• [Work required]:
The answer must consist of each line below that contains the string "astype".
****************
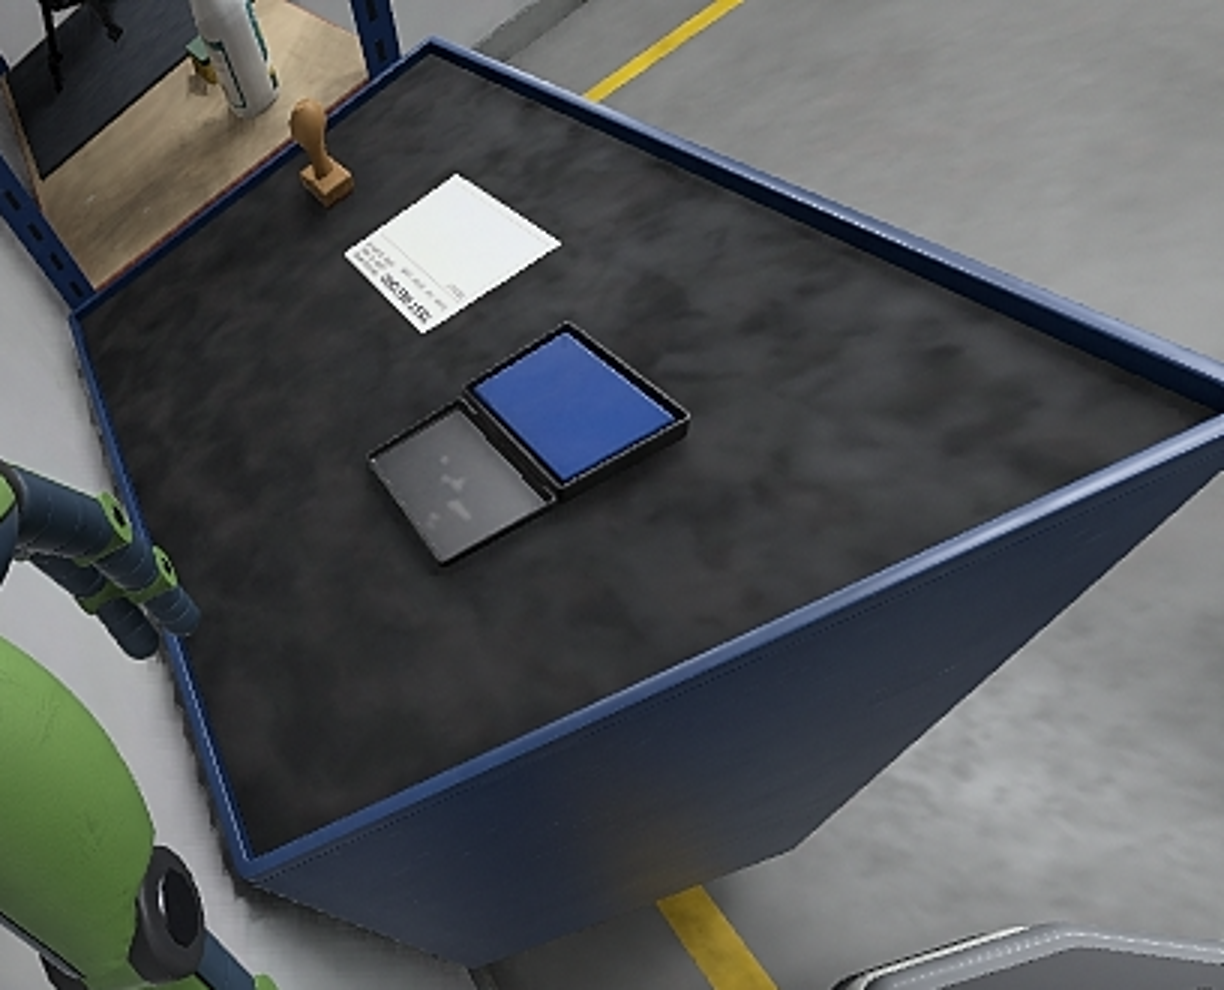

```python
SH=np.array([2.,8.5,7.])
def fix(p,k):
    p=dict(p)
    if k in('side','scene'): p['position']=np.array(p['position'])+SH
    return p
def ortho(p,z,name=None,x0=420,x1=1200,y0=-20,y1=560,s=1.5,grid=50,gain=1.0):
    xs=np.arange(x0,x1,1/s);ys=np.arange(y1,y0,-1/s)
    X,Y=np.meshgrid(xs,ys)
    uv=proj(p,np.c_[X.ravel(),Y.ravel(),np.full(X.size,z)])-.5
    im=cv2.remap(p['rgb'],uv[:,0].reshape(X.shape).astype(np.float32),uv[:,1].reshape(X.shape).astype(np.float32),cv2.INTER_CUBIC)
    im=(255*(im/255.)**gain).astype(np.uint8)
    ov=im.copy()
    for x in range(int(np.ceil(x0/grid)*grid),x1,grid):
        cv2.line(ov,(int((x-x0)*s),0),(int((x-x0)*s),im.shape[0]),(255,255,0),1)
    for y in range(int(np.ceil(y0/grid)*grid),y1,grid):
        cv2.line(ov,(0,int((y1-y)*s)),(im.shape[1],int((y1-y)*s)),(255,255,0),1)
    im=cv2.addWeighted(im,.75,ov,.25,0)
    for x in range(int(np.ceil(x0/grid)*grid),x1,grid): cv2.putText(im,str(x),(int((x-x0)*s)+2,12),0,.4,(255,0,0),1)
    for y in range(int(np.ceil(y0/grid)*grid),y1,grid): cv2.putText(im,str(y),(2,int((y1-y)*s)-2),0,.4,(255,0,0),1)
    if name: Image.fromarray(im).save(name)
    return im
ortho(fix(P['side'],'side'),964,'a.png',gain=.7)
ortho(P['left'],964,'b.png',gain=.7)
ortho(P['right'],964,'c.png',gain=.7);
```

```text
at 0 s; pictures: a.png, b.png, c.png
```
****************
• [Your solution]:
    im=cv2.remap(p['rgb'],uv[:,0].reshape(X.shape).astype(np.float32),uv[:,1].reshape(X.shape).astype(np.float32),cv2.INTER_CUBIC)
    im=(255*(im/255.)**gain).astype(np.uint8)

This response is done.